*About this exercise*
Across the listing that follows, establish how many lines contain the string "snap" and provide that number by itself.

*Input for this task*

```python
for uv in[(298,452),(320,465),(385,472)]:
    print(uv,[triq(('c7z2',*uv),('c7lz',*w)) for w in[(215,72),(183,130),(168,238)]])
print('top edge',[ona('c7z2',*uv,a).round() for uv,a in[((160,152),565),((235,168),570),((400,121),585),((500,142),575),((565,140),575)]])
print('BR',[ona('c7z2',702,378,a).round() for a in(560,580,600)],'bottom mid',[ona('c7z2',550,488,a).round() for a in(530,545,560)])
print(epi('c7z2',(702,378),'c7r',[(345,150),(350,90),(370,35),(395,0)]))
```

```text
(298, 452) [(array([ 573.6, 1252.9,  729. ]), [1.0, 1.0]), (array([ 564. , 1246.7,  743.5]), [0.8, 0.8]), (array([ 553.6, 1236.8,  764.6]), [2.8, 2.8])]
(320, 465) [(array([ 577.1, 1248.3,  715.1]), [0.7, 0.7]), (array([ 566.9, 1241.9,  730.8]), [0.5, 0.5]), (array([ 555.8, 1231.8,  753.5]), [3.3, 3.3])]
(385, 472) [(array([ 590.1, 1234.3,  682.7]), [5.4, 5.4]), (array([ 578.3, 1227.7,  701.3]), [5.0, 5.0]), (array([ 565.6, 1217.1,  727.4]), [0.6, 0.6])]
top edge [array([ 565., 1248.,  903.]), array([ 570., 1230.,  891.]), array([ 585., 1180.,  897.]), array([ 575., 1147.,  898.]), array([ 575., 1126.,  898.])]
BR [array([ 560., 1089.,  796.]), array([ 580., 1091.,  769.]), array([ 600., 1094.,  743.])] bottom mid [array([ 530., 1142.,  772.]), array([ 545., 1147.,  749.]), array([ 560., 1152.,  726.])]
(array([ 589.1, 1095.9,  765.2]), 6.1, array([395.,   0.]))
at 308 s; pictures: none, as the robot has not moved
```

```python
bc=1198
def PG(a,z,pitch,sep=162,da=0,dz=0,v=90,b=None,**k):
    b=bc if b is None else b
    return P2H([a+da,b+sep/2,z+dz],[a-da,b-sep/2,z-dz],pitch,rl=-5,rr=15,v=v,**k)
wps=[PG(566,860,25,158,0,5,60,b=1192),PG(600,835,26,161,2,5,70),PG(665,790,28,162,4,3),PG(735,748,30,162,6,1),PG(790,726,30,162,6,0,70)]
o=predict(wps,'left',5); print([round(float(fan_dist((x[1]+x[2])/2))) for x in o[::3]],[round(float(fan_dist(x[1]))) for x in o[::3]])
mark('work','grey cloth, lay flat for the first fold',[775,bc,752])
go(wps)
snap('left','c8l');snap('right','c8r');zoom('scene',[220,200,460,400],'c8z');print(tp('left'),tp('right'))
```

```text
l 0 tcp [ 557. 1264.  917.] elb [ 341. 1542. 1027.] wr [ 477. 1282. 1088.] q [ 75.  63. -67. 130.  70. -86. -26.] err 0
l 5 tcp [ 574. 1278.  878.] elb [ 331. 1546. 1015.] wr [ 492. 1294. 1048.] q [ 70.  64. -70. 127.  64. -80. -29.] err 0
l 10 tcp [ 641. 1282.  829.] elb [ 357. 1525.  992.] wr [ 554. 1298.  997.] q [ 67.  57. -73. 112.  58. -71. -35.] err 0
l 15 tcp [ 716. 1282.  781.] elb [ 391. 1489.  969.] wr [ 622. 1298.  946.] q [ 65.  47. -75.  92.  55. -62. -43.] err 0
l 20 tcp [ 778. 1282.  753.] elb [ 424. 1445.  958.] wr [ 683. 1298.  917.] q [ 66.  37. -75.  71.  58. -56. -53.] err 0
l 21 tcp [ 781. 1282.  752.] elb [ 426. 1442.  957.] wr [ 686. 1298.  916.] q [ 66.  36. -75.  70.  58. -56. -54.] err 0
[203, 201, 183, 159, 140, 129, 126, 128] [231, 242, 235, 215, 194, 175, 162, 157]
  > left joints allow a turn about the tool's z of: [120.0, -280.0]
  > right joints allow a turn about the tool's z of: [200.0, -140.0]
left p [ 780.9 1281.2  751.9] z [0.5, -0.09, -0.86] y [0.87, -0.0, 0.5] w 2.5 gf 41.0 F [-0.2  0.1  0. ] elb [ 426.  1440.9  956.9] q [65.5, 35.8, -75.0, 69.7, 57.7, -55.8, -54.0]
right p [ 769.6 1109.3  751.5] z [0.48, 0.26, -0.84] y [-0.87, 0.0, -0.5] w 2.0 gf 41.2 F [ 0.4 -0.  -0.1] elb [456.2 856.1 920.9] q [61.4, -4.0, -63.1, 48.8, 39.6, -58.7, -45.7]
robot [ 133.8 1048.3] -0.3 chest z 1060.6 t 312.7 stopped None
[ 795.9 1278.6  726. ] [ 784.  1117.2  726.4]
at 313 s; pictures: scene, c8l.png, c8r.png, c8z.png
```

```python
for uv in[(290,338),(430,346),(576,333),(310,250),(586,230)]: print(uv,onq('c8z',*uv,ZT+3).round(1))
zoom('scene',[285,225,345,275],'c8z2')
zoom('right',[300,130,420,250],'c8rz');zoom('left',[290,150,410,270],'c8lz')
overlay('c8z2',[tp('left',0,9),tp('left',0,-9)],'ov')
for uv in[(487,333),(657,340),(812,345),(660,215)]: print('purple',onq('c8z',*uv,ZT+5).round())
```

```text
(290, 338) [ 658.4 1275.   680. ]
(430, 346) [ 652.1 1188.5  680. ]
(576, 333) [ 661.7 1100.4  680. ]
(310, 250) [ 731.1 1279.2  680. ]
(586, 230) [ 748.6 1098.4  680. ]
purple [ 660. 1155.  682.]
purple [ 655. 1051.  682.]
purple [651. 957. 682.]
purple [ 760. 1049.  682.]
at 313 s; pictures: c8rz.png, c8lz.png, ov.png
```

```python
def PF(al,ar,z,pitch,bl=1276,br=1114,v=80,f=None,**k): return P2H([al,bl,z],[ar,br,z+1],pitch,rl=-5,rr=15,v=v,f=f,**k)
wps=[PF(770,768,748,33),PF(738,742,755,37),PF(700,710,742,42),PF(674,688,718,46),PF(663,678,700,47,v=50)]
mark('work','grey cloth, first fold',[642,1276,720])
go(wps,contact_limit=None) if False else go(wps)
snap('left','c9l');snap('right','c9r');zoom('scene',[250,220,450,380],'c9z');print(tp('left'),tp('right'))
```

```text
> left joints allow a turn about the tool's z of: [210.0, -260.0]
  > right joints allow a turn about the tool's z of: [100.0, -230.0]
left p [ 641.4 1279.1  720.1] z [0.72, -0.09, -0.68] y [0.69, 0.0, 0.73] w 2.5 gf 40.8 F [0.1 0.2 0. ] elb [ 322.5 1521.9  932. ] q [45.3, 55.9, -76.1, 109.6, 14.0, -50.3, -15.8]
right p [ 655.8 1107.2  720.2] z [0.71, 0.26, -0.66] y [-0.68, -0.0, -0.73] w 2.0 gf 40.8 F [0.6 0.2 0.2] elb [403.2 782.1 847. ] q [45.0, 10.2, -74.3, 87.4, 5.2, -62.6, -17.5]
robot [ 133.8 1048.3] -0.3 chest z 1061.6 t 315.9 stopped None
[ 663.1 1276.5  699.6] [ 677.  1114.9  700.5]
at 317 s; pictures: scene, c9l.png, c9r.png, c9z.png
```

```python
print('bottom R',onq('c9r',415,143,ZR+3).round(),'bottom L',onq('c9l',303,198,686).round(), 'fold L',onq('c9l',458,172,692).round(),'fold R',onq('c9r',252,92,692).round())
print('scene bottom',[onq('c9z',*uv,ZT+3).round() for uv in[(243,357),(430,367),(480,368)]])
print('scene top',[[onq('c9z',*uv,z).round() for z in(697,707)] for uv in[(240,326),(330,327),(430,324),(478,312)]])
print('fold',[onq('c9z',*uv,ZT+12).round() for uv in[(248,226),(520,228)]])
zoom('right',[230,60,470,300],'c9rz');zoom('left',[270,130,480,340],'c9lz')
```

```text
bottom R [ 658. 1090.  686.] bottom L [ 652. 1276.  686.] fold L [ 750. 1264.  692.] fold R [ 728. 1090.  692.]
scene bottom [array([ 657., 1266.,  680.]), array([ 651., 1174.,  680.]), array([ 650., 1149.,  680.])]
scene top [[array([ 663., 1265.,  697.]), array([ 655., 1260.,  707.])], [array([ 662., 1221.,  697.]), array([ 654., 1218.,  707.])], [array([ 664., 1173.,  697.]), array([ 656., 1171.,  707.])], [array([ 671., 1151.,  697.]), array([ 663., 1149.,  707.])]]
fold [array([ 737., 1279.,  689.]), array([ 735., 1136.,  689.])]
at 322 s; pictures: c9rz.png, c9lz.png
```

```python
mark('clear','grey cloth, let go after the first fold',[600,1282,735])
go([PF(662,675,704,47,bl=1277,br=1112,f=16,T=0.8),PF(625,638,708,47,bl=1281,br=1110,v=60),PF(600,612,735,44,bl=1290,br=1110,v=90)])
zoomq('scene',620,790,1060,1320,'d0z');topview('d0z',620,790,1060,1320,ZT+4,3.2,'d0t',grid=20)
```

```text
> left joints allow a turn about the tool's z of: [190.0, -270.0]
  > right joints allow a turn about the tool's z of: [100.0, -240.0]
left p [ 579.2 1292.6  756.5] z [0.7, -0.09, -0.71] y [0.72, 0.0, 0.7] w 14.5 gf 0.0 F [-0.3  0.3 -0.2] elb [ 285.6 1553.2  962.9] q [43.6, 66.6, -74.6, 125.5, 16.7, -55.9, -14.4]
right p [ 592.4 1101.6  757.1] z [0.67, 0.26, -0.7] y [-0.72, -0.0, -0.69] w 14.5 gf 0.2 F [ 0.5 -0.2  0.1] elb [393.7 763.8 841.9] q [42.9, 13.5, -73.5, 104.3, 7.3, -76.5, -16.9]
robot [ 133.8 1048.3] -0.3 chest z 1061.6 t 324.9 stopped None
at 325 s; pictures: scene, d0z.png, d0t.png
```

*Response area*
2